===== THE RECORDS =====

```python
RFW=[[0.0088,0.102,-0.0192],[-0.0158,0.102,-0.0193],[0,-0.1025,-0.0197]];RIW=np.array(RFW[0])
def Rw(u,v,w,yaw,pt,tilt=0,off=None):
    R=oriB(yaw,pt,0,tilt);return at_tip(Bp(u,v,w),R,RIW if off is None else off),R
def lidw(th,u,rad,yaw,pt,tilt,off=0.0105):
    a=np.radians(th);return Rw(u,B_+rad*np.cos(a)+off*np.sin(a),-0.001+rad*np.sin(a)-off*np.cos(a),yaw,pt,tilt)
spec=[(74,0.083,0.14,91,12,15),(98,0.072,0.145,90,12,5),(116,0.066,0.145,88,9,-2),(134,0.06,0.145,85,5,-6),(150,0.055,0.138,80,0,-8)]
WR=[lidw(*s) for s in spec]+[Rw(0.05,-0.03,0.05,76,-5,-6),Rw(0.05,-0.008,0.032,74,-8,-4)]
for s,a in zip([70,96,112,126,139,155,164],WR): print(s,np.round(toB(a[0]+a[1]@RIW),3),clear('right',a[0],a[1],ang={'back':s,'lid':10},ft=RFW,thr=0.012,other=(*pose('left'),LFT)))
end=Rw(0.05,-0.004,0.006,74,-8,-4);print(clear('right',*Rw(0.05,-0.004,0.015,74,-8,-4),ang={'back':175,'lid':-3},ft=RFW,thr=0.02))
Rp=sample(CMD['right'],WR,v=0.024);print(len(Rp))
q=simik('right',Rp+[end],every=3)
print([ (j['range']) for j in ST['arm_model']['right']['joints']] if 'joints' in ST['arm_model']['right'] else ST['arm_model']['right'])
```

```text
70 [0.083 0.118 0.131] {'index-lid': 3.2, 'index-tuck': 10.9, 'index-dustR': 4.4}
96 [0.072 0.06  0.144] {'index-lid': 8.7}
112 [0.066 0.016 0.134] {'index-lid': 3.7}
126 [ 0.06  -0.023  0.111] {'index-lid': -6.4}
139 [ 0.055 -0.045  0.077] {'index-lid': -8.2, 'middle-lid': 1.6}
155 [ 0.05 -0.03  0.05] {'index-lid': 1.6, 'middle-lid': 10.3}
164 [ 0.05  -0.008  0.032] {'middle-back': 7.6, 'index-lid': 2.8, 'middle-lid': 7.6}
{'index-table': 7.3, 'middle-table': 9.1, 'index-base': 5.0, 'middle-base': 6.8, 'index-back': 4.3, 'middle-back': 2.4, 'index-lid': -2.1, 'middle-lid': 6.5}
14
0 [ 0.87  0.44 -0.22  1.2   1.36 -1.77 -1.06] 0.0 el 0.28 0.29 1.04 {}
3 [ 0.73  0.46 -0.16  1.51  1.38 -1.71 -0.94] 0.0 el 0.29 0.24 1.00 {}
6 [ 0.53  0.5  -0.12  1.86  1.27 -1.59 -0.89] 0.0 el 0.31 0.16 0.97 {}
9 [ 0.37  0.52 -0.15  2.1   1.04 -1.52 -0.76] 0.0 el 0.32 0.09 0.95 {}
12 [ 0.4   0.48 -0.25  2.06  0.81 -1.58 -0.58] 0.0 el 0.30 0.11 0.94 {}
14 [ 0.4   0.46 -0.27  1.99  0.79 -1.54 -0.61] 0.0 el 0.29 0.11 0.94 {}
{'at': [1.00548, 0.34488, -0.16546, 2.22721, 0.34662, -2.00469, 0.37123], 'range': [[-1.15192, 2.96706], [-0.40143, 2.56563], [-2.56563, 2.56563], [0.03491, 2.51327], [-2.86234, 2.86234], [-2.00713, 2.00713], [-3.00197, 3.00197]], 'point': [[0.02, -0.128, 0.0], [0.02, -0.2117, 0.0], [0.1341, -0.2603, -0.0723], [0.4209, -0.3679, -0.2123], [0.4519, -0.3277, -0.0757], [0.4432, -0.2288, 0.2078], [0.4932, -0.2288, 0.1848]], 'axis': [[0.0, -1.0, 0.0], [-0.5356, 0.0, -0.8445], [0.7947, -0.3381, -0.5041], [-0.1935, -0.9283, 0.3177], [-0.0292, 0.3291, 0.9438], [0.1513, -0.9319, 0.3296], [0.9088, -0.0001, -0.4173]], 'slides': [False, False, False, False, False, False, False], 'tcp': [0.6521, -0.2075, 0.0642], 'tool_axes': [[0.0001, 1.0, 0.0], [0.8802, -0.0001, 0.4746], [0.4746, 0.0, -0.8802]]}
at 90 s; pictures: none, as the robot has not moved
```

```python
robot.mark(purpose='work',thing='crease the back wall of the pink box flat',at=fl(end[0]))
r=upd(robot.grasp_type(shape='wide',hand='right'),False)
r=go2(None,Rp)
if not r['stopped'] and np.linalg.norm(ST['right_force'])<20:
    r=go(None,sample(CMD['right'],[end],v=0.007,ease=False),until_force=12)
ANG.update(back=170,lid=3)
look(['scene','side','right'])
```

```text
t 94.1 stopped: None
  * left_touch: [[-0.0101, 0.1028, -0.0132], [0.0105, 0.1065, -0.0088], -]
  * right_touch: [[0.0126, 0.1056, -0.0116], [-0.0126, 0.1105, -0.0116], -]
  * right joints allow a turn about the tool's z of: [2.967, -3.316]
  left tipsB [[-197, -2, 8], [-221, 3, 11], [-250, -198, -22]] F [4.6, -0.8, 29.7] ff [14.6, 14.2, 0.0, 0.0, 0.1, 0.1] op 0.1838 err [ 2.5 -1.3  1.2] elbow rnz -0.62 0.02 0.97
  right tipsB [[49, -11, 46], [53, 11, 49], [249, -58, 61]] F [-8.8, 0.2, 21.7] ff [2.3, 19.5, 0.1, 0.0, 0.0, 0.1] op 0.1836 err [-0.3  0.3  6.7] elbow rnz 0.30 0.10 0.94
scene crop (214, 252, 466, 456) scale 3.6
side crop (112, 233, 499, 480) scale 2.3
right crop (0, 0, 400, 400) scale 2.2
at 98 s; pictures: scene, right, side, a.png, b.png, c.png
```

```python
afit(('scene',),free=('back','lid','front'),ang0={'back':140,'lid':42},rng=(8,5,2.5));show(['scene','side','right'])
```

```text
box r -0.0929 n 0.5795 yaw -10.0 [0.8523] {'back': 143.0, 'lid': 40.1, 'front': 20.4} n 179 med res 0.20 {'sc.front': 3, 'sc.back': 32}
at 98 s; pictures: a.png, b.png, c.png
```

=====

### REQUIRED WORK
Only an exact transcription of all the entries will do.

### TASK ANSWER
```python
RFW=[[0.0088,0.102,-0.0192],[-0.0158,0.102,-0.0193],[0,-0.1025,-0.0197]];RIW=np.array(RFW[0])
def Rw(u,v,w,yaw,pt,tilt=0,off=None):
    R=oriB(yaw,pt,0,tilt);return at_tip(Bp(u,v,w),R,RIW if off is None else off),R
def lidw(th,u,rad,yaw,pt,tilt,off=0.0105):
    a=np.radians(th);return Rw(u,B_+rad*np.cos(a)+off*np.sin(a),-0.001+rad*np.sin(a)-off*np.cos(a),yaw,pt,tilt)
spec=[(74,0.083,0.14,91,12,15),(98,0.072,0.145,90,12,5),(116,0.066,0.145,88,9,-2),(134,0.06,0.145,85,5,-6),(150,0.055,0.138,80,0,-8)]
WR=[lidw(*s) for s in spec]+[Rw(0.05,-0.03,0.05,76,-5,-6),Rw(0.05,-0.008,0.032,74,-8,-4)]
for s,a in zip([70,96,112,126,139,155,164],WR): print(s,np.round(toB(a[0]+a[1]@RIW),3),clear('right',a[0],a[1],ang={'back':s,'lid':10},ft=RFW,thr=0.012,other=(*pose('left'),LFT)))
end=Rw(0.05,-0.004,0.006,74,-8,-4);print(clear('right',*Rw(0.05,-0.004,0.015,74,-8,-4),ang={'back':175,'lid':-3},ft=RFW,thr=0.02))
Rp=sample(CMD['right'],WR,v=0.024);print(len(Rp))
q=simik('right',Rp+[end],every=3)
print([ (j['range']) for j in ST['arm_model']['right']['joints']] if 'joints' in ST['arm_model']['right'] else ST['arm_model']['right'])
```

```text
70 [0.083 0.118 0.131] {'index-lid': 3.2, 'index-tuck': 10.9, 'index-dustR': 4.4}
96 [0.072 0.06  0.144] {'index-lid': 8.7}
112 [0.066 0.016 0.134] {'index-lid': 3.7}
126 [ 0.06  -0.023  0.111] {'index-lid': -6.4}
139 [ 0.055 -0.045  0.077] {'index-lid': -8.2, 'middle-lid': 1.6}
155 [ 0.05 -0.03  0.05] {'index-lid': 1.6, 'middle-lid': 10.3}
164 [ 0.05  -0.008  0.032] {'middle-back': 7.6, 'index-lid': 2.8, 'middle-lid': 7.6}
{'index-table': 7.3, 'middle-table': 9.1, 'index-base': 5.0, 'middle-base': 6.8, 'index-back': 4.3, 'middle-back': 2.4, 'index-lid': -2.1, 'middle-lid': 6.5}
14
0 [ 0.87  0.44 -0.22  1.2   1.36 -1.77 -1.06] 0.0 el 0.28 0.29 1.04 {}
3 [ 0.73  0.46 -0.16  1.51  1.38 -1.71 -0.94] 0.0 el 0.29 0.24 1.00 {}
6 [ 0.53  0.5  -0.12  1.86  1.27 -1.59 -0.89] 0.0 el 0.31 0.16 0.97 {}
9 [ 0.37  0.52 -0.15  2.1   1.04 -1.52 -0.76] 0.0 el 0.32 0.09 0.95 {}
12 [ 0.4   0.48 -0.25  2.06  0.81 -1.58 -0.58] 0.0 el 0.30 0.11 0.94 {}
14 [ 0.4   0.46 -0.27  1.99  0.79 -1.54 -0.61] 0.0 el 0.29 0.11 0.94 {}
{'at': [1.00548, 0.34488, -0.16546, 2.22721, 0.34662, -2.00469, 0.37123], 'range': [[-1.15192, 2.96706], [-0.40143, 2.56563], [-2.56563, 2.56563], [0.03491, 2.51327], [-2.86234, 2.86234], [-2.00713, 2.00713], [-3.00197, 3.00197]], 'point': [[0.02, -0.128, 0.0], [0.02, -0.2117, 0.0], [0.1341, -0.2603, -0.0723], [0.4209, -0.3679, -0.2123], [0.4519, -0.3277, -0.0757], [0.4432, -0.2288, 0.2078], [0.4932, -0.2288, 0.1848]], 'axis': [[0.0, -1.0, 0.0], [-0.5356, 0.0, -0.8445], [0.7947, -0.3381, -0.5041], [-0.1935, -0.9283, 0.3177], [-0.0292, 0.3291, 0.9438], [0.1513, -0.9319, 0.3296], [0.9088, -0.0001, -0.4173]], 'slides': [False, False, False, False, False, False, False], 'tcp': [0.6521, -0.2075, 0.0642], 'tool_axes': [[0.0001, 1.0, 0.0], [0.8802, -0.0001, 0.4746], [0.4746, 0.0, -0.8802]]}
at 90 s; pictures: none, as the robot has not moved
```

```python
robot.mark(purpose='work',thing='crease the back wall of the pink box flat',at=fl(end[0]))
r=upd(robot.grasp_type(shape='wide',hand='right'),False)
r=go2(None,Rp)
if not r['stopped'] and np.linalg.norm(ST['right_force'])<20:
    r=go(None,sample(CMD['right'],[end],v=0.007,ease=False),until_force=12)
ANG.update(back=170,lid=3)
look(['scene','side','right'])
```

```text
t 94.1 stopped: None
  * left_touch: [[-0.0101, 0.1028, -0.0132], [0.0105, 0.1065, -0.0088], -]
  * right_touch: [[0.0126, 0.1056, -0.0116], [-0.0126, 0.1105, -0.0116], -]
  * right joints allow a turn about the tool's z of: [2.967, -3.316]
  left tipsB [[-197, -2, 8], [-221, 3, 11], [-250, -198, -22]] F [4.6, -0.8, 29.7] ff [14.6, 14.2, 0.0, 0.0, 0.1, 0.1] op 0.1838 err [ 2.5 -1.3  1.2] elbow rnz -0.62 0.02 0.97
  right tipsB [[49, -11, 46], [53, 11, 49], [249, -58, 61]] F [-8.8, 0.2, 21.7] ff [2.3, 19.5, 0.1, 0.0, 0.0, 0.1] op 0.1836 err [-0.3  0.3  6.7] elbow rnz 0.30 0.10 0.94
scene crop (214, 252, 466, 456) scale 3.6
side crop (112, 233, 499, 480) scale 2.3
right crop (0, 0, 400, 400) scale 2.2
at 98 s; pictures: scene, right, side, a.png, b.png, c.png
```

```python
afit(('scene',),free=('back','lid','front'),ang0={'back':140,'lid':42},rng=(8,5,2.5));show(['scene','side','right'])
```

```text
box r -0.0929 n 0.5795 yaw -10.0 [0.8523] {'back': 143.0, 'lid': 40.1, 'front': 20.4} n 179 med res 0.20 {'sc.front': 3, 'sc.back': 32}
at 98 s; pictures: a.png, b.png, c.png
```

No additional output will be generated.